Matthew Fleming Stephenson (1802–1882) was an American miner, geologist, and mineralogist based in the US state of Georgia. He was one of the first collectors of lazulite, rutile, pyrophyllite, and other minerals. He encouraged people not to leave Georgia for the California Gold Rush, inspiring the phrase used by Mark Twain, "There's gold in them thar hills", which is commonly referenced in American popular culture.
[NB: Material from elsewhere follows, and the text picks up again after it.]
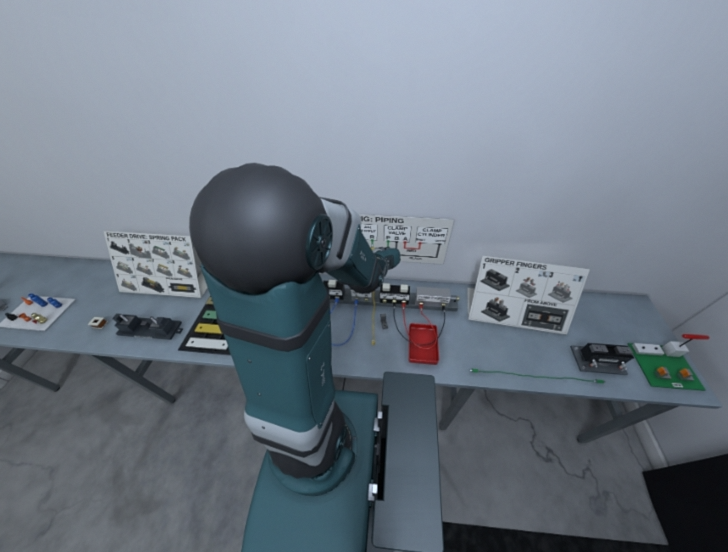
Stephenson wrote various articles on his observations of minerals, as well as mound excavations in Georgia. In the 1870s, several of his articles were published by the Smithsonian Institution, including Account of Ancient Mounds in Georgia and Mounds in Bartow County near Cartersville, Georgia. These described sites he visited and the artifacts found at each, such as mica mirrors, copper vessels, and quartz. He also published a major treatise in 1871 called Geology and Mineralogy of Georgia for which he is most famous. Other published works include a pamphlet Diamonds and Precious Stones in Georgia in 1878 and a historical sketch in 1866, Report on the Lewis Mine Property, White County, Georgia.

He served as the assayer of the Dahlonega Mint in Dahlonega, Georgia in the 1840s. When the gold rush in Georgia was believed to be over, many miners headed west to join the 1849 California Gold Rush. Stephenson thought differently and in the town square proclaimed to over 200 men, "Why go to California? In that ridge lies more gold than man ever dreamt of. There's millions in it." This excerpt was retold to Mark Twain by the miners who moved to California from Georgia and may have inspired his character Mulberry Sellers from his 1892 novel The American Claimant. Sellers was famous for his lines "There's gold in them thar hills" and "there's millions in it."

Stephenson was born in Virginia. In 1836, he married Sarah Elizabeth Sumter Lyon. There is no record of Stephenson receiving formal education in the field of geology.